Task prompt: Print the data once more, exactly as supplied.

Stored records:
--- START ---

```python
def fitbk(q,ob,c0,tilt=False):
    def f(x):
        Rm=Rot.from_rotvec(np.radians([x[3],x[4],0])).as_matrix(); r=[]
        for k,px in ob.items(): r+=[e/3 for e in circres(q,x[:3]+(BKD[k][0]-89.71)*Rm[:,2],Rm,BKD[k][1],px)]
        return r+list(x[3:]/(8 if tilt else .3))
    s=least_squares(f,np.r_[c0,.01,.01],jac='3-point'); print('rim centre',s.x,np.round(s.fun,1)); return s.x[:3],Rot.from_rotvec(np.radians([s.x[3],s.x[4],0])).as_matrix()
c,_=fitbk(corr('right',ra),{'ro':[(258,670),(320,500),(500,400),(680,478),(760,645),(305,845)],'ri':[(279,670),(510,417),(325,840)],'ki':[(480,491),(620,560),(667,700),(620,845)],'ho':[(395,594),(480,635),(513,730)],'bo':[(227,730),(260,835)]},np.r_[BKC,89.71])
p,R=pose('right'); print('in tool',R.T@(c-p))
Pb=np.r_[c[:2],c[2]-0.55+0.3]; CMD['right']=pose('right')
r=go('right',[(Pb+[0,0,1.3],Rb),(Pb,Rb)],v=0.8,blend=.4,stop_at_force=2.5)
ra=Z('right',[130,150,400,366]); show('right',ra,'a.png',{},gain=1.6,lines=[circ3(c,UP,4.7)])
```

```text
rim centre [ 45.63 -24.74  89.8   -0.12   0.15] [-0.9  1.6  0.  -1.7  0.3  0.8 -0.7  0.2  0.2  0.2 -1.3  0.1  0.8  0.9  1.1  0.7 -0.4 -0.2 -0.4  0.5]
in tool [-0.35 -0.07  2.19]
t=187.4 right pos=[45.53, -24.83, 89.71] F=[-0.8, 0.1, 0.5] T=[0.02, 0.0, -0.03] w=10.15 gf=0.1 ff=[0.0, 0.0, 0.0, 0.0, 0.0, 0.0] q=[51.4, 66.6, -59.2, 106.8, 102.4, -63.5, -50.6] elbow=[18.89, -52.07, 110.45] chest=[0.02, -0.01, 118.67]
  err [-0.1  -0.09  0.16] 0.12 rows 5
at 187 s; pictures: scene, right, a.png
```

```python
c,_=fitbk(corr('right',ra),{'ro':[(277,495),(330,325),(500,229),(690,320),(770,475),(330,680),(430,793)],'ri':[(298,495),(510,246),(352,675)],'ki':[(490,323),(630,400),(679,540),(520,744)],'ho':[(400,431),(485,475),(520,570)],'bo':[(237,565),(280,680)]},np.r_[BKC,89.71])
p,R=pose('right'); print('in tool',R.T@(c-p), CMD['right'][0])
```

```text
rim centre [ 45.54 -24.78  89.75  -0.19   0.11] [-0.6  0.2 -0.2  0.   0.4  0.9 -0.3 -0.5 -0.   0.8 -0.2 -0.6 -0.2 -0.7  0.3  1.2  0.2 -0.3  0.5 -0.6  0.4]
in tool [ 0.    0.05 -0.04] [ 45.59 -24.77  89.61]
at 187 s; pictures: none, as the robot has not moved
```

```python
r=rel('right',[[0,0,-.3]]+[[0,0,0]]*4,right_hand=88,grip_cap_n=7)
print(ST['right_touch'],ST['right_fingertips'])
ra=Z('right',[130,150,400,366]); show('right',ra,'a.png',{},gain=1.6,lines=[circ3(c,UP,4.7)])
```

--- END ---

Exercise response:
```python
def fitbk(q,ob,c0,tilt=False):
    def f(x):
        Rm=Rot.from_rotvec(np.radians([x[3],x[4],0])).as_matrix(); r=[]
        for k,px in ob.items(): r+=[e/3 for e in circres(q,x[:3]+(BKD[k][0]-89.71)*Rm[:,2],Rm,BKD[k][1],px)]
        return r+list(x[3:]/(8 if tilt else .3))
    s=least_squares(f,np.r_[c0,.01,.01],jac='3-point'); print('rim centre',s.x,np.round(s.fun,1)); return s.x[:3],Rot.from_rotvec(np.radians([s.x[3],s.x[4],0])).as_matrix()
c,_=fitbk(corr('right',ra),{'ro':[(258,670),(320,500),(500,400),(680,478),(760,645),(305,845)],'ri':[(279,670),(510,417),(325,840)],'ki':[(480,491),(620,560),(667,700),(620,845)],'ho':[(395,594),(480,635),(513,730)],'bo':[(227,730),(260,835)]},np.r_[BKC,89.71])
p,R=pose('right'); print('in tool',R.T@(c-p))
Pb=np.r_[c[:2],c[2]-0.55+0.3]; CMD['right']=pose('right')
r=go('right',[(Pb+[0,0,1.3],Rb),(Pb,Rb)],v=0.8,blend=.4,stop_at_force=2.5)
ra=Z('right',[130,150,400,366]); show('right',ra,'a.png',{},gain=1.6,lines=[circ3(c,UP,4.7)])
```

```text
rim centre [ 45.63 -24.74  89.8   -0.12   0.15] [-0.9  1.6  0.  -1.7  0.3  0.8 -0.7  0.2  0.2  0.2 -1.3  0.1  0.8  0.9  1.1  0.7 -0.4 -0.2 -0.4  0.5]
in tool [-0.35 -0.07  2.19]
t=187.4 right pos=[45.53, -24.83, 89.71] F=[-0.8, 0.1, 0.5] T=[0.02, 0.0, -0.03] w=10.15 gf=0.1 ff=[0.0, 0.0, 0.0, 0.0, 0.0, 0.0] q=[51.4, 66.6, -59.2, 106.8, 102.4, -63.5, -50.6] elbow=[18.89, -52.07, 110.45] chest=[0.02, -0.01, 118.67]
  err [-0.1  -0.09  0.16] 0.12 rows 5
at 187 s; pictures: scene, right, a.png
```

```python
c,_=fitbk(corr('right',ra),{'ro':[(277,495),(330,325),(500,229),(690,320),(770,475),(330,680),(430,793)],'ri':[(298,495),(510,246),(352,675)],'ki':[(490,323),(630,400),(679,540),(520,744)],'ho':[(400,431),(485,475),(520,570)],'bo':[(237,565),(280,680)]},np.r_[BKC,89.71])
p,R=pose('right'); print('in tool',R.T@(c-p), CMD['right'][0])
```

```text
rim centre [ 45.54 -24.78  89.75  -0.19   0.11] [-0.6  0.2 -0.2  0.   0.4  0.9 -0.3 -0.5 -0.   0.8 -0.2 -0.6 -0.2 -0.7  0.3  1.2  0.2 -0.3  0.5 -0.6  0.4]
in tool [ 0.    0.05 -0.04] [ 45.59 -24.77  89.61]
at 187 s; pictures: none, as the robot has not moved
```

```python
r=rel('right',[[0,0,-.3]]+[[0,0,0]]*4,right_hand=88,grip_cap_n=7)
print(ST['right_touch'],ST['right_fingertips'])
ra=Z('right',[130,150,400,366]); show('right',ra,'a.png',{},gain=1.6,lines=[circ3(c,UP,4.7)])
```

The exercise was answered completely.